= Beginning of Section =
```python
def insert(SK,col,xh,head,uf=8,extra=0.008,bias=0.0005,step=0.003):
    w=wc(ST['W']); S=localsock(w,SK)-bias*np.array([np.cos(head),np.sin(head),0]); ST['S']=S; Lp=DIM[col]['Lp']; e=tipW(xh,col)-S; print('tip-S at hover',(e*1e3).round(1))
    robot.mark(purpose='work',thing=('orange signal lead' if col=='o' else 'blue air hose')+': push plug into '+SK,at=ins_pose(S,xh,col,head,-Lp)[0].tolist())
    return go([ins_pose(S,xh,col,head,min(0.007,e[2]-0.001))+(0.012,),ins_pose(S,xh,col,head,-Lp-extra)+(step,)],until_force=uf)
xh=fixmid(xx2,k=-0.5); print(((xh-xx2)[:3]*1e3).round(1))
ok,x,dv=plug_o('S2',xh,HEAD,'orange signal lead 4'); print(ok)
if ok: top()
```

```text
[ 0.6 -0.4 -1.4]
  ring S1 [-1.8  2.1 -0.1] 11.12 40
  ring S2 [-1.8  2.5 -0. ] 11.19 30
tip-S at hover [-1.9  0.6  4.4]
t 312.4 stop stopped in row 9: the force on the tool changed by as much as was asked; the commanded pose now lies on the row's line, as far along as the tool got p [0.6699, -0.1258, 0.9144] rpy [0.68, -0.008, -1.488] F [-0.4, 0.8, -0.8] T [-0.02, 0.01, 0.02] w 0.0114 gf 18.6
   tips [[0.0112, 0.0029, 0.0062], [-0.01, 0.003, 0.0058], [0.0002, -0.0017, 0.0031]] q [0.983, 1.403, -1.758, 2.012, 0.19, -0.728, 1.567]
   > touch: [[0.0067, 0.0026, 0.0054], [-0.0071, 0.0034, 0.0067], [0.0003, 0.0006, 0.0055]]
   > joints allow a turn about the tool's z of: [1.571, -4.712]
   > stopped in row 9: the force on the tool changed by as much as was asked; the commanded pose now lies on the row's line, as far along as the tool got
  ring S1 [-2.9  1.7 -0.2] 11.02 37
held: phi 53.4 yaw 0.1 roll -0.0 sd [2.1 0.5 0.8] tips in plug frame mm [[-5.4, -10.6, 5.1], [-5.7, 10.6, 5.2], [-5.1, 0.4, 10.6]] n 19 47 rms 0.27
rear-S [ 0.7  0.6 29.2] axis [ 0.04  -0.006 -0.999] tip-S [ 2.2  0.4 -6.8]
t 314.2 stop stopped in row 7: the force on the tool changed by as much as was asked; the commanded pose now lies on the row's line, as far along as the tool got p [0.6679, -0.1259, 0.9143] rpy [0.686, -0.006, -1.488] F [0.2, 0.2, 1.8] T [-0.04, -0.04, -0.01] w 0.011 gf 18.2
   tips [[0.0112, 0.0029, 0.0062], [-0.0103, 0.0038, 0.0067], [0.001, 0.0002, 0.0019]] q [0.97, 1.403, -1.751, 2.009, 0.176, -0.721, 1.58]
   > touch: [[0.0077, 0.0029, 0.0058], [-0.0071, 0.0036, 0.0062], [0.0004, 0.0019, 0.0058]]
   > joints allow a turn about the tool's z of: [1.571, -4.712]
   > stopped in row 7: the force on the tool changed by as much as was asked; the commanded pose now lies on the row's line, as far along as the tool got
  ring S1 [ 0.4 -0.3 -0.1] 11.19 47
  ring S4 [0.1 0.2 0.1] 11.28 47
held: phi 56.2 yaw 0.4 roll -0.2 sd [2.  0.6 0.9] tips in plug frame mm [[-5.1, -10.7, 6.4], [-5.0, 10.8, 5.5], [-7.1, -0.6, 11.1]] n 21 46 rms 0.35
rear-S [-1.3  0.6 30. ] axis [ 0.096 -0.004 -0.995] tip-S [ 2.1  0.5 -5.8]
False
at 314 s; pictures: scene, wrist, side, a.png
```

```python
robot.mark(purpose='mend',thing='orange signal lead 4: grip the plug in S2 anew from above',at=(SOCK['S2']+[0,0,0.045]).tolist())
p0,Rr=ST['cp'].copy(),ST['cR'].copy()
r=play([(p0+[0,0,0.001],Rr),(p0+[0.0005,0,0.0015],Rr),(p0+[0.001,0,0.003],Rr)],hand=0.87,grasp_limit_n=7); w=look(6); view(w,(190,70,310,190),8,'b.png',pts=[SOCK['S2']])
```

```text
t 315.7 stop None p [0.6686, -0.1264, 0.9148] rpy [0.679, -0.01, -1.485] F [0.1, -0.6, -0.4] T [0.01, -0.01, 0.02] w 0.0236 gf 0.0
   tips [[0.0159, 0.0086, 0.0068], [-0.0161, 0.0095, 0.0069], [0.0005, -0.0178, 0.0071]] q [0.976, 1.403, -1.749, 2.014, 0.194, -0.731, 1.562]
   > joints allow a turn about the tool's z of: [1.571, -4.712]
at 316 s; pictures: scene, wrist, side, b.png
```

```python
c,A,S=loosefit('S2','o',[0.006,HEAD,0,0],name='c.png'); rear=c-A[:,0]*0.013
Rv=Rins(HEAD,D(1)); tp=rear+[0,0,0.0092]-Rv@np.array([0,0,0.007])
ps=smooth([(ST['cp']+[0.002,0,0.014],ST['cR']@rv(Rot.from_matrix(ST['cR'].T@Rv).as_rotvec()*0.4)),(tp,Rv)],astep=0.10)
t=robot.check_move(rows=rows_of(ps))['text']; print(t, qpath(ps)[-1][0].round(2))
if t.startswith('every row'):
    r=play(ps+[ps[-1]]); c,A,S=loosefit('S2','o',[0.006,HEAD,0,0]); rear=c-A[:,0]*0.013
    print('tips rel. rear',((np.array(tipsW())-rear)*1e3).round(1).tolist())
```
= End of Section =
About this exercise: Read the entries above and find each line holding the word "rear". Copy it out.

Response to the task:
rear-S [ 0.7  0.6 29.2] axis [ 0.04  -0.006 -0.999] tip-S [ 2.2  0.4 -6.8]
rear-S [-1.3  0.6 30. ] axis [ 0.096 -0.004 -0.995] tip-S [ 2.1  0.5 -5.8]
c,A,S=loosefit('S2','o',[0.006,HEAD,0,0],name='c.png'); rear=c-A[:,0]*0.013
Rv=Rins(HEAD,D(1)); tp=rear+[0,0,0.0092]-Rv@np.array([0,0,0.007])
    r=play(ps+[ps[-1]]); c,A,S=loosefit('S2','o',[0.006,HEAD,0,0]); rear=c-A[:,0]*0.013
    print('tips rel. rear',((np.array(tipsW())-rear)*1e3).round(1).tolist())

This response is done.